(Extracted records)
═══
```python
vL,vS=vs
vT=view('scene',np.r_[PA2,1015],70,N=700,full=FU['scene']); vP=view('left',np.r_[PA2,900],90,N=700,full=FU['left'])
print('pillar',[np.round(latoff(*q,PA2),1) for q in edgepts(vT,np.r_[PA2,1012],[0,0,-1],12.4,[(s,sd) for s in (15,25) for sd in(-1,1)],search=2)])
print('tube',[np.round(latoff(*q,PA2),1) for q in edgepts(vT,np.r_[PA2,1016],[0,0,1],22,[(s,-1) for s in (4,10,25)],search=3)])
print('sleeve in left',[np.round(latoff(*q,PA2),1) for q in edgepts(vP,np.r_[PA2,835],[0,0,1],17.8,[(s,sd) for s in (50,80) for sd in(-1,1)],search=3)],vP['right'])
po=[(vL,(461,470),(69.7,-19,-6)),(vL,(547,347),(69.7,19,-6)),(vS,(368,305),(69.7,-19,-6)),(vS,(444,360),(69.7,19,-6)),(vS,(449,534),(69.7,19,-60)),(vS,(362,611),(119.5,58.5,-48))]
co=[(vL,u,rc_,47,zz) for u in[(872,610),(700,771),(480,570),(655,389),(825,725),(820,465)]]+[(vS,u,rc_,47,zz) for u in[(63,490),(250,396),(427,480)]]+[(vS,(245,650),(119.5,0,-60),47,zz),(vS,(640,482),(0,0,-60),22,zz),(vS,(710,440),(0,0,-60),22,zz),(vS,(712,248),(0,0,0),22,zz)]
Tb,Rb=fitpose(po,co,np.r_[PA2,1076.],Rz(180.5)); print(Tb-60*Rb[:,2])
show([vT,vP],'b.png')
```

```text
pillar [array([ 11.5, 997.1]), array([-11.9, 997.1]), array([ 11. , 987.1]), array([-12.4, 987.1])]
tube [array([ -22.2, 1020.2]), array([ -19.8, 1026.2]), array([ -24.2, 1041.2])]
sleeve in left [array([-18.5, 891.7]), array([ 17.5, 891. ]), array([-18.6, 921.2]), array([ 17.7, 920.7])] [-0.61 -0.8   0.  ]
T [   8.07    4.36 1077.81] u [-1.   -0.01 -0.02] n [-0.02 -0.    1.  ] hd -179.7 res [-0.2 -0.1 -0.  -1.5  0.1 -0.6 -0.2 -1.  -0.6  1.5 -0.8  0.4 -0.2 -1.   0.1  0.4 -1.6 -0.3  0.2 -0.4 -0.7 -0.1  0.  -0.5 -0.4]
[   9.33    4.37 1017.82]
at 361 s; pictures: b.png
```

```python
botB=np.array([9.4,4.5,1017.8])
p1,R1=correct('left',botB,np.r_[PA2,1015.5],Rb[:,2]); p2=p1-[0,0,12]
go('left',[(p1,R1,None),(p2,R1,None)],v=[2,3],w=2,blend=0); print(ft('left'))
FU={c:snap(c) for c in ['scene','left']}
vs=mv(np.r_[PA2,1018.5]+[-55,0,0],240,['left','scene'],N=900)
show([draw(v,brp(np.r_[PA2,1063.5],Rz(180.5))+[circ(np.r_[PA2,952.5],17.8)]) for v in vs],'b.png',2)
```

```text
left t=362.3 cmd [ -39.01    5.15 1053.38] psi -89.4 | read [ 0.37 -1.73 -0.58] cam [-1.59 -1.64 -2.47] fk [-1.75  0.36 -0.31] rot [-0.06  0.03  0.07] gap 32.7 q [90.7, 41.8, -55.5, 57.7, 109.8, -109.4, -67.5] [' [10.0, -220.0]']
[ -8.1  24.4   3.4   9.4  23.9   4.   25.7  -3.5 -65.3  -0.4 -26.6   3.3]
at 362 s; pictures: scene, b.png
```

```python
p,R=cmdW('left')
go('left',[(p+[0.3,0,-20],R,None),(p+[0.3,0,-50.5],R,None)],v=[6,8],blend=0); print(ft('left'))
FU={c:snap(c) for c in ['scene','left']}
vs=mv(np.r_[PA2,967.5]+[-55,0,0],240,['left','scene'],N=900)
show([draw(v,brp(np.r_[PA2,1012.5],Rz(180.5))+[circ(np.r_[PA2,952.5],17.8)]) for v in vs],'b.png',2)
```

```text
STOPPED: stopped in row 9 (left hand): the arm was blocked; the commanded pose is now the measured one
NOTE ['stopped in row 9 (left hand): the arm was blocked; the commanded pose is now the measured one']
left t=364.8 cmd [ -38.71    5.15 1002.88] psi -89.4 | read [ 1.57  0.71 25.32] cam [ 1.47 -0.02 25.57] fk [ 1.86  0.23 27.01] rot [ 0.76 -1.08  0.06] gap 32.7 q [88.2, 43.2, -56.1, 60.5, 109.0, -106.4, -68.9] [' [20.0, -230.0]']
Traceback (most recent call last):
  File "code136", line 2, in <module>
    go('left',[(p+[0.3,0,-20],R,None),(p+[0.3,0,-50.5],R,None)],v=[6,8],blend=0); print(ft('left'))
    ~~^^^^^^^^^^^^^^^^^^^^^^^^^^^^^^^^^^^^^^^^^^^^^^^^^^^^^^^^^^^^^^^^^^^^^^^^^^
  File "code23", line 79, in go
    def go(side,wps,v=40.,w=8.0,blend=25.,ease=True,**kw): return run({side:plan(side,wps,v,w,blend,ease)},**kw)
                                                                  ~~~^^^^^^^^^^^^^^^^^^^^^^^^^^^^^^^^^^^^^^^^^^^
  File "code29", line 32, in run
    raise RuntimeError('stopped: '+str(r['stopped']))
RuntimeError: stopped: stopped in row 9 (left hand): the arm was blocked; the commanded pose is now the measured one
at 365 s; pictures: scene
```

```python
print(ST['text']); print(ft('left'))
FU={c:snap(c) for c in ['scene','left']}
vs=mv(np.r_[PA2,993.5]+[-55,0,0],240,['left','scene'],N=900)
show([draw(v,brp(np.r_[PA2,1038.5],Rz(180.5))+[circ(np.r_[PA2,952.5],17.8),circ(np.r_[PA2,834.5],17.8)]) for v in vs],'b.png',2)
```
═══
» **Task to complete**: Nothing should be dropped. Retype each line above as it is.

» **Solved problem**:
```python
vL,vS=vs
vT=view('scene',np.r_[PA2,1015],70,N=700,full=FU['scene']); vP=view('left',np.r_[PA2,900],90,N=700,full=FU['left'])
print('pillar',[np.round(latoff(*q,PA2),1) for q in edgepts(vT,np.r_[PA2,1012],[0,0,-1],12.4,[(s,sd) for s in (15,25) for sd in(-1,1)],search=2)])
print('tube',[np.round(latoff(*q,PA2),1) for q in edgepts(vT,np.r_[PA2,1016],[0,0,1],22,[(s,-1) for s in (4,10,25)],search=3)])
print('sleeve in left',[np.round(latoff(*q,PA2),1) for q in edgepts(vP,np.r_[PA2,835],[0,0,1],17.8,[(s,sd) for s in (50,80) for sd in(-1,1)],search=3)],vP['right'])
po=[(vL,(461,470),(69.7,-19,-6)),(vL,(547,347),(69.7,19,-6)),(vS,(368,305),(69.7,-19,-6)),(vS,(444,360),(69.7,19,-6)),(vS,(449,534),(69.7,19,-60)),(vS,(362,611),(119.5,58.5,-48))]
co=[(vL,u,rc_,47,zz) for u in[(872,610),(700,771),(480,570),(655,389),(825,725),(820,465)]]+[(vS,u,rc_,47,zz) for u in[(63,490),(250,396),(427,480)]]+[(vS,(245,650),(119.5,0,-60),47,zz),(vS,(640,482),(0,0,-60),22,zz),(vS,(710,440),(0,0,-60),22,zz),(vS,(712,248),(0,0,0),22,zz)]
Tb,Rb=fitpose(po,co,np.r_[PA2,1076.],Rz(180.5)); print(Tb-60*Rb[:,2])
show([vT,vP],'b.png')
```

```text
pillar [array([ 11.5, 997.1]), array([-11.9, 997.1]), array([ 11. , 987.1]), array([-12.4, 987.1])]
tube [array([ -22.2, 1020.2]), array([ -19.8, 1026.2]), array([ -24.2, 1041.2])]
sleeve in left [array([-18.5, 891.7]), array([ 17.5, 891. ]), array([-18.6, 921.2]), array([ 17.7, 920.7])] [-0.61 -0.8   0.  ]
T [   8.07    4.36 1077.81] u [-1.   -0.01 -0.02] n [-0.02 -0.    1.  ] hd -179.7 res [-0.2 -0.1 -0.  -1.5  0.1 -0.6 -0.2 -1.  -0.6  1.5 -0.8  0.4 -0.2 -1.   0.1  0.4 -1.6 -0.3  0.2 -0.4 -0.7 -0.1  0.  -0.5 -0.4]
[   9.33    4.37 1017.82]
at 361 s; pictures: b.png
```

```python
botB=np.array([9.4,4.5,1017.8])
p1,R1=correct('left',botB,np.r_[PA2,1015.5],Rb[:,2]); p2=p1-[0,0,12]
go('left',[(p1,R1,None),(p2,R1,None)],v=[2,3],w=2,blend=0); print(ft('left'))
FU={c:snap(c) for c in ['scene','left']}
vs=mv(np.r_[PA2,1018.5]+[-55,0,0],240,['left','scene'],N=900)
show([draw(v,brp(np.r_[PA2,1063.5],Rz(180.5))+[circ(np.r_[PA2,952.5],17.8)]) for v in vs],'b.png',2)
```

```text
left t=362.3 cmd [ -39.01    5.15 1053.38] psi -89.4 | read [ 0.37 -1.73 -0.58] cam [-1.59 -1.64 -2.47] fk [-1.75  0.36 -0.31] rot [-0.06  0.03  0.07] gap 32.7 q [90.7, 41.8, -55.5, 57.7, 109.8, -109.4, -67.5] [' [10.0, -220.0]']
[ -8.1  24.4   3.4   9.4  23.9   4.   25.7  -3.5 -65.3  -0.4 -26.6   3.3]
at 362 s; pictures: scene, b.png
```

```python
p,R=cmdW('left')
go('left',[(p+[0.3,0,-20],R,None),(p+[0.3,0,-50.5],R,None)],v=[6,8],blend=0); print(ft('left'))
FU={c:snap(c) for c in ['scene','left']}
vs=mv(np.r_[PA2,967.5]+[-55,0,0],240,['left','scene'],N=900)
show([draw(v,brp(np.r_[PA2,1012.5],Rz(180.5))+[circ(np.r_[PA2,952.5],17.8)]) for v in vs],'b.png',2)
```

```text
STOPPED: stopped in row 9 (left hand): the arm was blocked; the commanded pose is now the measured one
NOTE ['stopped in row 9 (left hand): the arm was blocked; the commanded pose is now the measured one']
left t=364.8 cmd [ -38.71    5.15 1002.88] psi -89.4 | read [ 1.57  0.71 25.32] cam [ 1.47 -0.02 25.57] fk [ 1.86  0.23 27.01] rot [ 0.76 -1.08  0.06] gap 32.7 q [88.2, 43.2, -56.1, 60.5, 109.0, -106.4, -68.9] [' [20.0, -230.0]']
Traceback (most recent call last):
  File "code136", line 2, in <module>
    go('left',[(p+[0.3,0,-20],R,None),(p+[0.3,0,-50.5],R,None)],v=[6,8],blend=0); print(ft('left'))
    ~~^^^^^^^^^^^^^^^^^^^^^^^^^^^^^^^^^^^^^^^^^^^^^^^^^^^^^^^^^^^^^^^^^^^^^^^^^^
  File "code23", line 79, in go
    def go(side,wps,v=40.,w=8.0,blend=25.,ease=True,**kw): return run({side:plan(side,wps,v,w,blend,ease)},**kw)
                                                                  ~~~^^^^^^^^^^^^^^^^^^^^^^^^^^^^^^^^^^^^^^^^^^^
  File "code29", line 32, in run
    raise RuntimeError('stopped: '+str(r['stopped']))
RuntimeError: stopped: stopped in row 9 (left hand): the arm was blocked; the commanded pose is now the measured one
at 365 s; pictures: scene
```

```python
print(ST['text']); print(ft('left'))
FU={c:snap(c) for c in ['scene','left']}
vs=mv(np.r_[PA2,993.5]+[-55,0,0],240,['left','scene'],N=900)
show([draw(v,brp(np.r_[PA2,1038.5],Rz(180.5))+[circ(np.r_[PA2,952.5],17.8),circ(np.r_[PA2,834.5],17.8)]) for v in vs],'b.png',2)
```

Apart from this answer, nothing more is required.